As I now have probably a amchine dependant bought version, I decided to test the other 2 as well. (Was something of a hurry when clicking install sermon)

First got portable Recuva, unzipped and ran. Workable GUI, but least intuitive of the 3 GUI. Found my deleted directory under different/machine allocated name. Recovering took about 140 min.

Installed Pandora (see steps above for downloading without disturbing...) and ran. GUI showing deleted dirs in a treeview, IMO better than Recuva to find relevant new names but not as elegant as NtfsUndelete. Recovering to another dir on external took slightly less than 4H.

Lessons learned:
Rethink your setup of partioning, User and thereby Documents and Settings location, Download targetting, OS / Swap / Hibernate / Programs setup for such events. Mine withstood the test but I have to be more careful of Documents and Settings now under stricter OS control.
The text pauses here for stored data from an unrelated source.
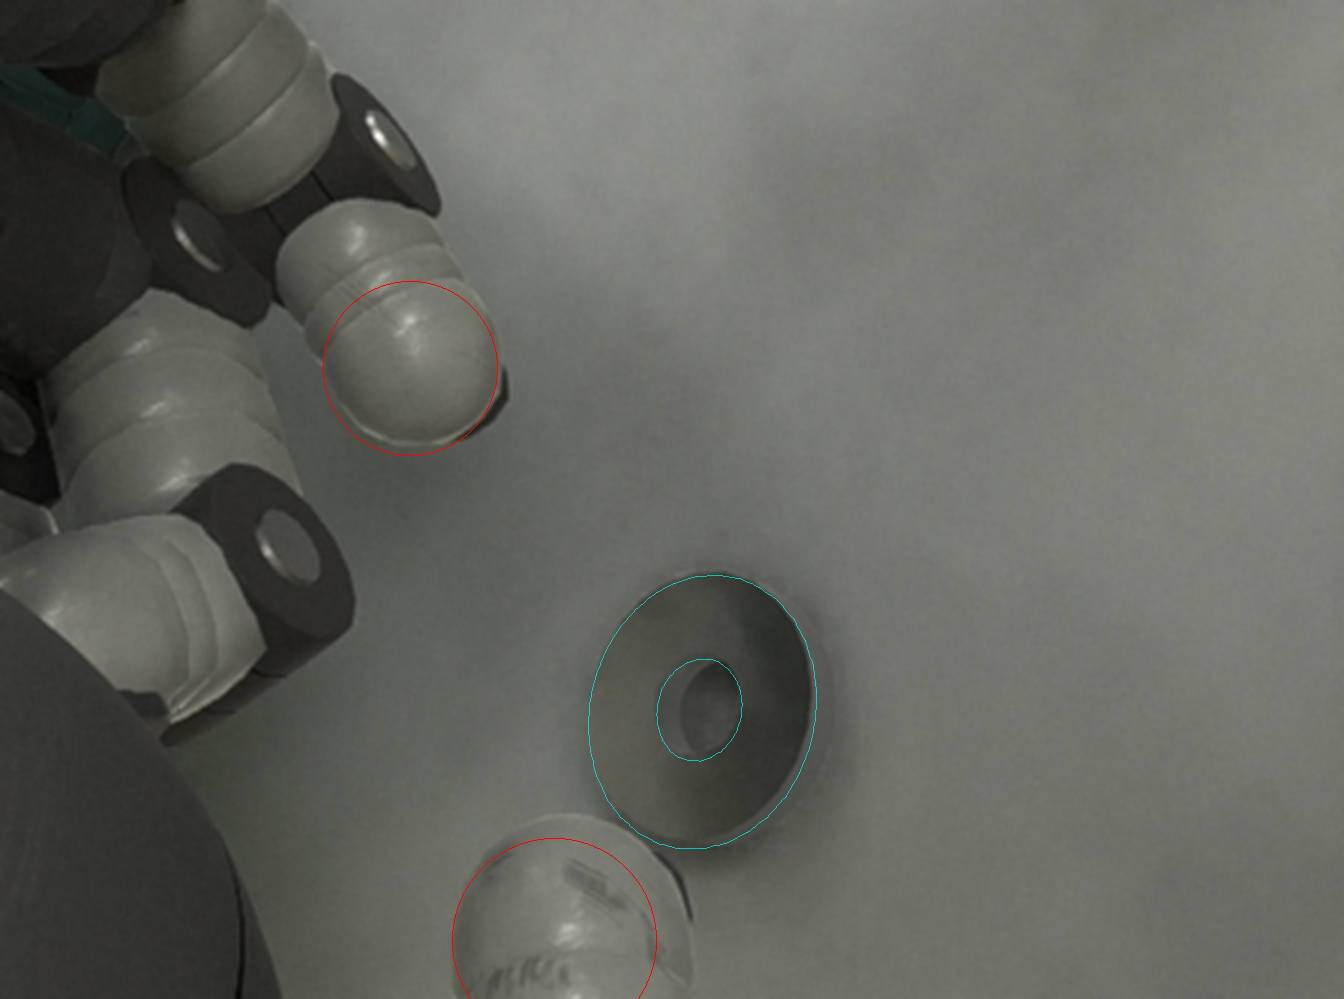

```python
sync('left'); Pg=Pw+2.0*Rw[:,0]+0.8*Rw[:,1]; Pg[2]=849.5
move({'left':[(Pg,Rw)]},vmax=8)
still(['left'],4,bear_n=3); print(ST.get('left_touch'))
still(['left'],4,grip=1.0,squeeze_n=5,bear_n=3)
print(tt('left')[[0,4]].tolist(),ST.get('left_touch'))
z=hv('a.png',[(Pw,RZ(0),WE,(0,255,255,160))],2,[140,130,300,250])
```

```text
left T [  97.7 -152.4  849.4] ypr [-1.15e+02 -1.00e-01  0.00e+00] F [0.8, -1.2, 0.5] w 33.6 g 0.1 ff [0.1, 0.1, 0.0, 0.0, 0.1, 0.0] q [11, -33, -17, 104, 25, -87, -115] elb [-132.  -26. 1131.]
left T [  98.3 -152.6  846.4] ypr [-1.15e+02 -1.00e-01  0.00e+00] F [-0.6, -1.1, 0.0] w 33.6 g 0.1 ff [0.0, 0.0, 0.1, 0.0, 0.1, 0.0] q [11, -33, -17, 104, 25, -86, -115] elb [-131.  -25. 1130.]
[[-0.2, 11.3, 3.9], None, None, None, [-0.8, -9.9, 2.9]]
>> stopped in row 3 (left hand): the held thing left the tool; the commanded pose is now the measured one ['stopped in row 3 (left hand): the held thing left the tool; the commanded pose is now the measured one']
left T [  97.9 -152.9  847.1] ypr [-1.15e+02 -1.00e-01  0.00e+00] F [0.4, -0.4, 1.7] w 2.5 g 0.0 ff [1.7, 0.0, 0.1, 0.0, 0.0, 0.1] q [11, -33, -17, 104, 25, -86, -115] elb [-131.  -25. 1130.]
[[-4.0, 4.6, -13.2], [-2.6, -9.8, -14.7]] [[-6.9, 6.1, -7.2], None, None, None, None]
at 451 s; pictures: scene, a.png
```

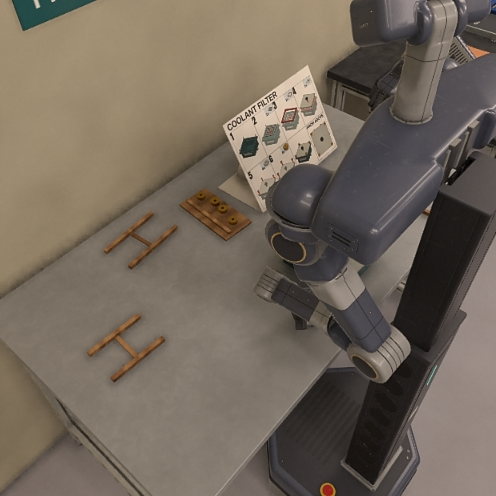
If you have no fear of Linux, still first point to turn to. Due to concept of mounting no chance of making things worse, fastet copy speed. Beware: try new versions before exchanging blindly - even if most of the times new means better there for device support and being error-free. Have it in your emergency kit - jsut makes sense.
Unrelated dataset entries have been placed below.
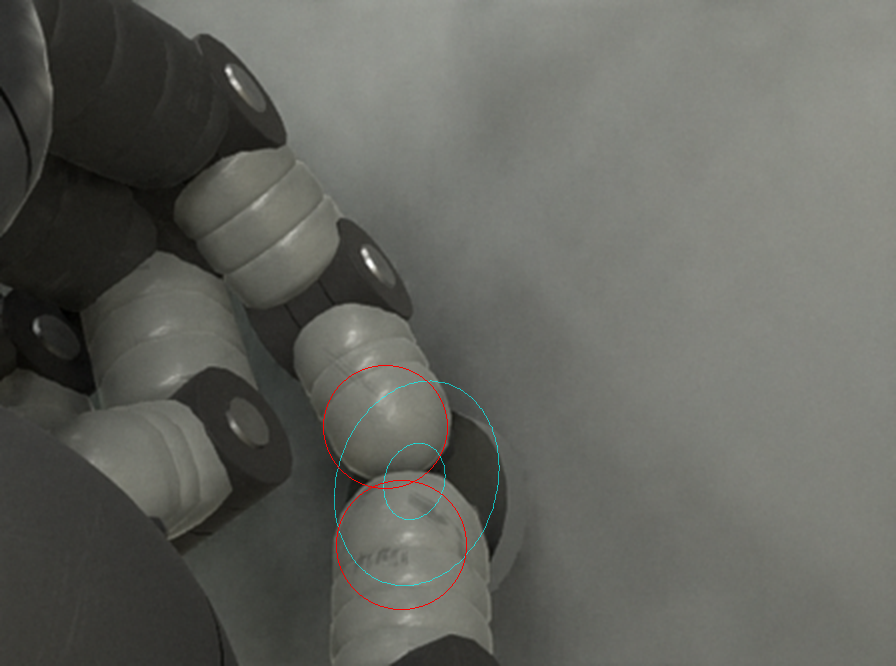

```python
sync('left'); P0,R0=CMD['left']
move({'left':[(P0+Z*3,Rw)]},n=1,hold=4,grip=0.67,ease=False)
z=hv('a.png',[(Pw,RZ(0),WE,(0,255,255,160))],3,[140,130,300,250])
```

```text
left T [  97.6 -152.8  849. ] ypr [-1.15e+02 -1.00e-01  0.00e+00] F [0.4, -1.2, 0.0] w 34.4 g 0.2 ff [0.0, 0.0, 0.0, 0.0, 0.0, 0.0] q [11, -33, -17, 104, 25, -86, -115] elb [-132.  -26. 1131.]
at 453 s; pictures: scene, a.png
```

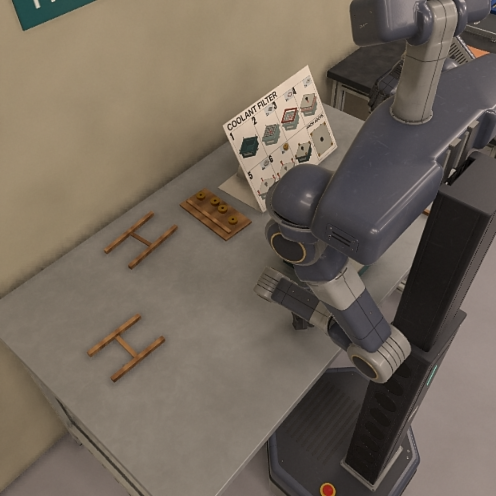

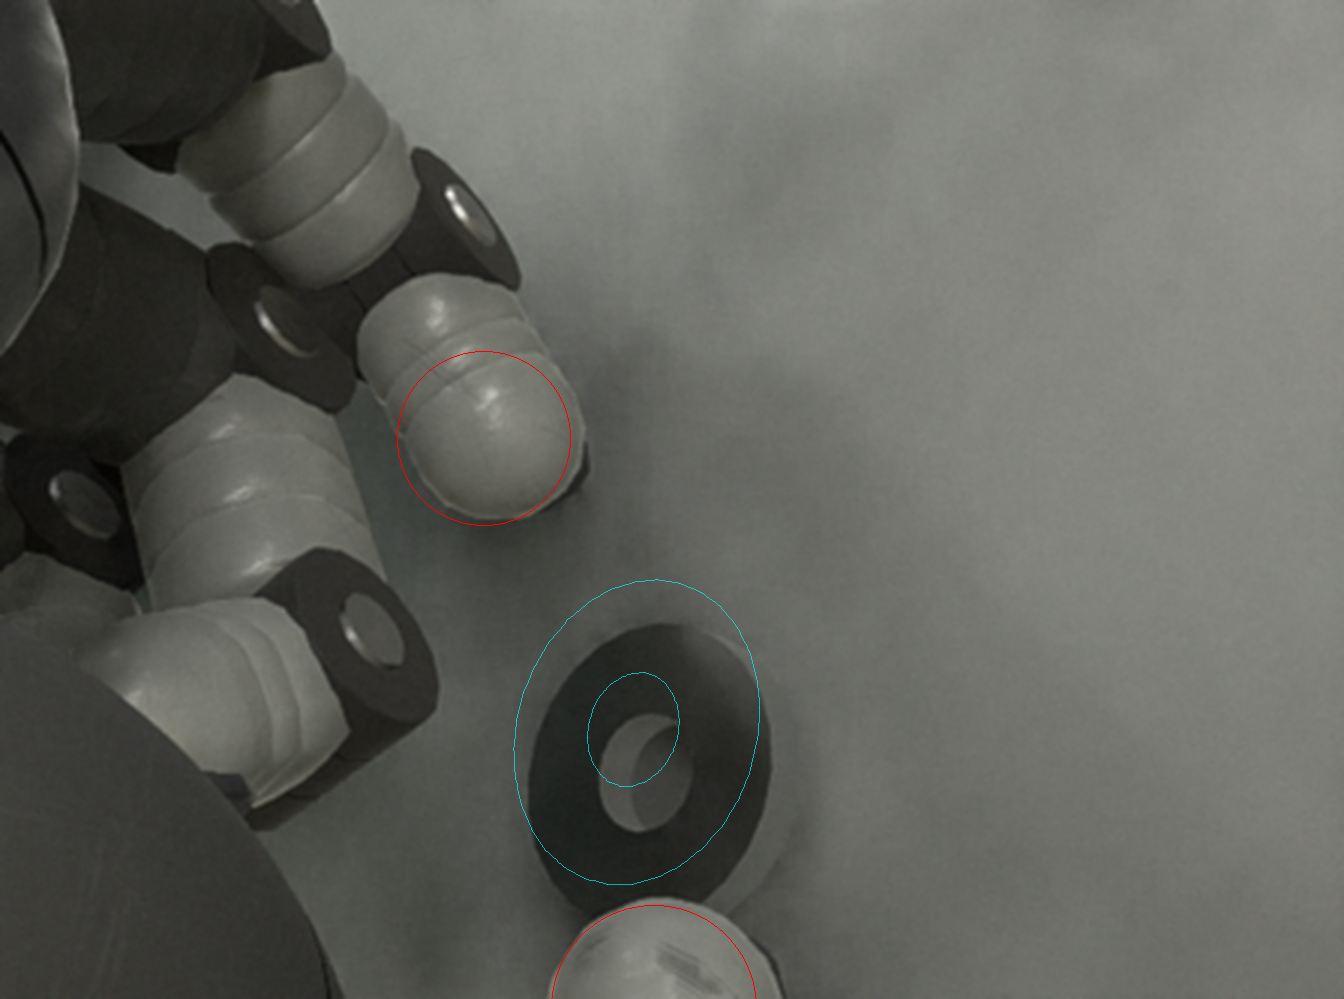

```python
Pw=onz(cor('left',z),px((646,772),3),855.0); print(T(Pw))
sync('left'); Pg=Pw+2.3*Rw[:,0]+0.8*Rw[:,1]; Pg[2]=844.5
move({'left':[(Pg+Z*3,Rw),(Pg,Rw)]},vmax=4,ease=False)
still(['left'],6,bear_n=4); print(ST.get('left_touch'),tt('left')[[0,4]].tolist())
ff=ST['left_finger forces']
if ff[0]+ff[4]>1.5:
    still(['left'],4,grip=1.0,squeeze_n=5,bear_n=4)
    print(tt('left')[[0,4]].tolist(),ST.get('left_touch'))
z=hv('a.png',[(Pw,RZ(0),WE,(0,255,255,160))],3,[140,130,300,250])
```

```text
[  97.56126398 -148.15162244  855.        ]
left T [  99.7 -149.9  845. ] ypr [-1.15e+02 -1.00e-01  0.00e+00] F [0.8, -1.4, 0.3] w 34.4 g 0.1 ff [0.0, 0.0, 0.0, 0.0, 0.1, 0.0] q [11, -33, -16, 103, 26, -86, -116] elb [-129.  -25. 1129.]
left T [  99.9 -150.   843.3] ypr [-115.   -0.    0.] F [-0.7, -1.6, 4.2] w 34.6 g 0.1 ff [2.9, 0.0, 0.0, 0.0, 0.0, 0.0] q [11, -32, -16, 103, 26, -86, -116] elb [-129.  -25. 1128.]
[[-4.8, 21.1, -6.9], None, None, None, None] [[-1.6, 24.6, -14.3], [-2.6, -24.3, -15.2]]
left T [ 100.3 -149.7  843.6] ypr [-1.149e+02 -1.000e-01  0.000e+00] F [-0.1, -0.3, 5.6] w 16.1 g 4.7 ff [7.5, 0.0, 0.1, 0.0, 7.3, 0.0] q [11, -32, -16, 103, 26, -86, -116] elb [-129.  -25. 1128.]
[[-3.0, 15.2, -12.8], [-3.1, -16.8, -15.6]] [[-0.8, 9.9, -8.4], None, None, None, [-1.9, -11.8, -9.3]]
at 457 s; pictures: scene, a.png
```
About the 3 Win versions: I checked each with linux for viruses before and after install. All clean.
I will include the portable Recuva into my "xCopy" dir on each machine and USB stick for emergencies: it might help if something else fails, even if the GUI was worst IMO. Speed was best of all Win-tools, so it gives you more chances at no or minimal risk. Reccommended.
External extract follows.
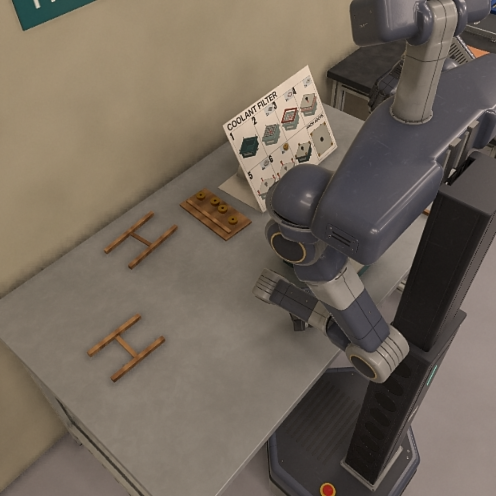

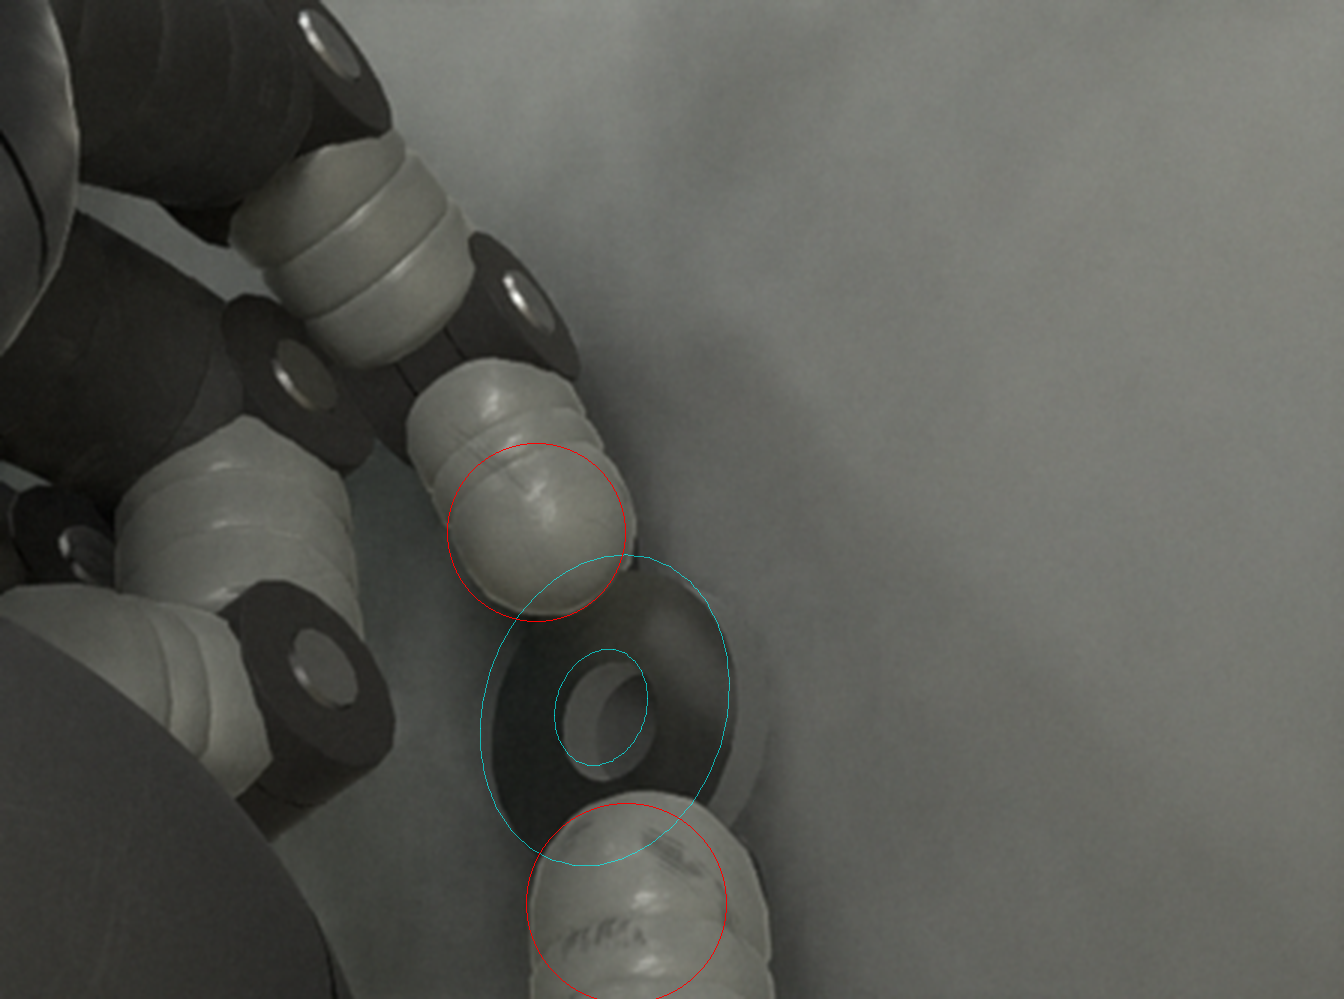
I will also install Pandora NOW on every machine: relatively small, free - do it now before I have to get something from my OS/programs partition, overwriting stuff there when installing. If I had not already payed for NtfsUndelete I might consider buying an USB stick for a portable version to ease MY install/deployment. IMO best compromize of the 3. Reccommended heavily.

Going for Ntfsundelete for billable stuff was no mistake ***for this particular situation of being unprepared***. Will have to try if it will run on my other machines (was "installed", but program dir was on new external HD). Will have to see if after 1 year service/updates stops, but program still functions. GUI - as said IMO! - best with figuring out previous dir names, uncertain if slow copy speed might give better results on "less clean" deleted stuff. Was cheap enough, but if I had prepared myself better, would probably have not bought after finding that pandora and recuva found identical stuff. If it does NOT run on other machines because of missing things from install in registry, doubt I will buy it again in case of trouble on other machines internal HD problem, even if GUI is best. Might run it from installed machine with HD added as external via bridge. Reccommended, but the way it was monetarized left not a good impression. Nothing against getting money for your effort, even if other, less capable tools are free. But not as up-front as I like things to be. YMMV.

Personal Opinion: if I buy something, I want control over it, being runnable without trouble across all my machines/VM's. I want a license for me as a person, no strings attached, update period limited but runable forever with risk of problems if not updated and file formats change. I want SIMPLE portable install - xCopy via zip, easiest to check for virus in advance. YMMV and I hope you don't have to think about it when the shit already has hit the fan.

thomas

P.S. As there is no "OS" forum, put into vfp/setup-config, guessing more will read it there than Internet, Biz or Chatter - fits not really into each.